As welfare, health, and education services, and all the other shibboleths of the old nation state begin to break up because government cannot pay for them, we shall see the re-emergence of the extended family unit, particularly among the once-prosperous middle class, as the core welfare model. Living together as an extended family for a much longer period of time, as in Asia, with publicly-inactive members whose role will be to maintain the family, while the elderly will take upon themselves the responsibility for educating the young – largely through privately funded, exclusive educational establishments which will rigidly exclude those who cannot pay, and also those whose children do not exhibit a sufficient level of intelligence to meet the intellectual demands of the institution.
These institutions will be driven by the need to attract the brightest and best of each generation, in order to be able to continue to demonstrate intellectual excellence, which will in turn be driven by the increasing competition between educational establishments whose examination results will be rigidly graded and whose function will be to turn out the next generation of ‘super consultants’. Schools will guard their entrance requirements by both increases in intellectual standards and fee structures so that only the truly wealthy and the most intellectually entrepreneurial will be able to qualify for admission.
Universities, in turn, will be graded by fee structures, having the power to charge on a scale which will exclude the majority of individuals who cannot meet either their intellectual or their financial standards.
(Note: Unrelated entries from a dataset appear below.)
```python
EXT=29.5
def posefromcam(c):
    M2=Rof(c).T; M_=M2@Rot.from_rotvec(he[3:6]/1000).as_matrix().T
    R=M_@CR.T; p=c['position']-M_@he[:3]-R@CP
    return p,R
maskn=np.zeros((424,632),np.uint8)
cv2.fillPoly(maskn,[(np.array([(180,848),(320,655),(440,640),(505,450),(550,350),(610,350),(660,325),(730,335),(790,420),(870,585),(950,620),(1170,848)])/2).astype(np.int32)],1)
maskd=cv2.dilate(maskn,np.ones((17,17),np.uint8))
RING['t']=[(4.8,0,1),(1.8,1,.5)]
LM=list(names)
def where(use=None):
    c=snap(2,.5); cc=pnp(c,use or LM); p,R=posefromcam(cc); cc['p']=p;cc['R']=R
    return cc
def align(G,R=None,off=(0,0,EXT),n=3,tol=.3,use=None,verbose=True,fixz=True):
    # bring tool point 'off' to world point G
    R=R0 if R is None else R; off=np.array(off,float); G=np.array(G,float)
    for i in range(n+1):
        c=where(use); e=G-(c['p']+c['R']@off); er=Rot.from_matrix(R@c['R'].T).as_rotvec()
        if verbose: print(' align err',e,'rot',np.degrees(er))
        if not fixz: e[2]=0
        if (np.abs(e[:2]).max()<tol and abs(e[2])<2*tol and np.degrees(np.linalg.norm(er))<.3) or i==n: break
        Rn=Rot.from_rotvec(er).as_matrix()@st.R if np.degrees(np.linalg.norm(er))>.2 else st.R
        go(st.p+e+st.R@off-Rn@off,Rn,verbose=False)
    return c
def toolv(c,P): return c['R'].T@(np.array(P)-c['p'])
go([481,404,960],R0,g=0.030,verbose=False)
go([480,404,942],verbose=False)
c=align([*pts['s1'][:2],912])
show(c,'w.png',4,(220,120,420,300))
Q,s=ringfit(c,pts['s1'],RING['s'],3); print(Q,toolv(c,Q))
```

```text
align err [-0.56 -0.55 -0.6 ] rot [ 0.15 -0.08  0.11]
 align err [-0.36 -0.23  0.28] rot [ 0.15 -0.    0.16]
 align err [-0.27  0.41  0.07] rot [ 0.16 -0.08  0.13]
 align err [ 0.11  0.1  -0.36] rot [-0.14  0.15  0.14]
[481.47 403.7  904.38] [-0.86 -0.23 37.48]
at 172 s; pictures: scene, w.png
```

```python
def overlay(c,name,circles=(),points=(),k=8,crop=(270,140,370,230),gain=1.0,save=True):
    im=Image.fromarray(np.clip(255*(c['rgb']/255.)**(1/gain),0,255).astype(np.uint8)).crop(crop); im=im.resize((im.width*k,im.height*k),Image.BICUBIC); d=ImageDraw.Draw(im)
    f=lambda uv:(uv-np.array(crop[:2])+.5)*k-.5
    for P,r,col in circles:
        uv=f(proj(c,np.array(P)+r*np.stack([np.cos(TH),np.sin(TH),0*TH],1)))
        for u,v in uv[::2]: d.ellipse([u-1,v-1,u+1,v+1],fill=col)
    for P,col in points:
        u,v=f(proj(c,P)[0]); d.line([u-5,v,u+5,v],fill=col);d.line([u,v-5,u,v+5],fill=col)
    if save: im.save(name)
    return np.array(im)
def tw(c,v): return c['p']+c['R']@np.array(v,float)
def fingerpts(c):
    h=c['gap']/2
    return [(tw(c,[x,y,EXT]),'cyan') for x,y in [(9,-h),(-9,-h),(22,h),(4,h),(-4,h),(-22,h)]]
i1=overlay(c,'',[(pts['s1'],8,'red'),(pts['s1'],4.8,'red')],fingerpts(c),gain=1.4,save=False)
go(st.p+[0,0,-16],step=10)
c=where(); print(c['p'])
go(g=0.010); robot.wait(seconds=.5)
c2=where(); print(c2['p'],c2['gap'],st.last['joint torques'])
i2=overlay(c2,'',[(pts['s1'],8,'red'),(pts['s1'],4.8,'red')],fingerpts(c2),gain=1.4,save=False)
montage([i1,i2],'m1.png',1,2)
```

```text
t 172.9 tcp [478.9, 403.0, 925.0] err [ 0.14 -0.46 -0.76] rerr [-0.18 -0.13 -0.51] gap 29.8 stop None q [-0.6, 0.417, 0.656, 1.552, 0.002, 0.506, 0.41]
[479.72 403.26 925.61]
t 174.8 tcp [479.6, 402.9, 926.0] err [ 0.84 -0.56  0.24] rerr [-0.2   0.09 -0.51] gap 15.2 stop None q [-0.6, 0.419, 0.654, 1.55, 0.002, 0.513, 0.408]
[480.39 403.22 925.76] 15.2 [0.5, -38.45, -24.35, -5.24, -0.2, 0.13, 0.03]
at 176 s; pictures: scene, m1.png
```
In order to meet the need to deliver the necessary level of financial requirement to achieve these standards, full family property inheritance will become paramount – inheritance taxes will need to be abolished, and we will see increasing pressure on Government to reform these taxes - parents will literally become the trustees of their children’s future, and in turn, their own welfare, as their offspring will be required to guarantee their parent’s longer term care, as they grow older and live longer. Having the ability to pass on their fortune intact to their offspring will therefore become for the wealthy, a significantly important investment for their own well-being in the future, and just like their Roman counterparts at the end of the 5th century AD, they may need to find other jurisdictions to escape to in order to enjoy the fruits of their labours.
Where will they go?
Well the Asian market seems as good a place as any right now.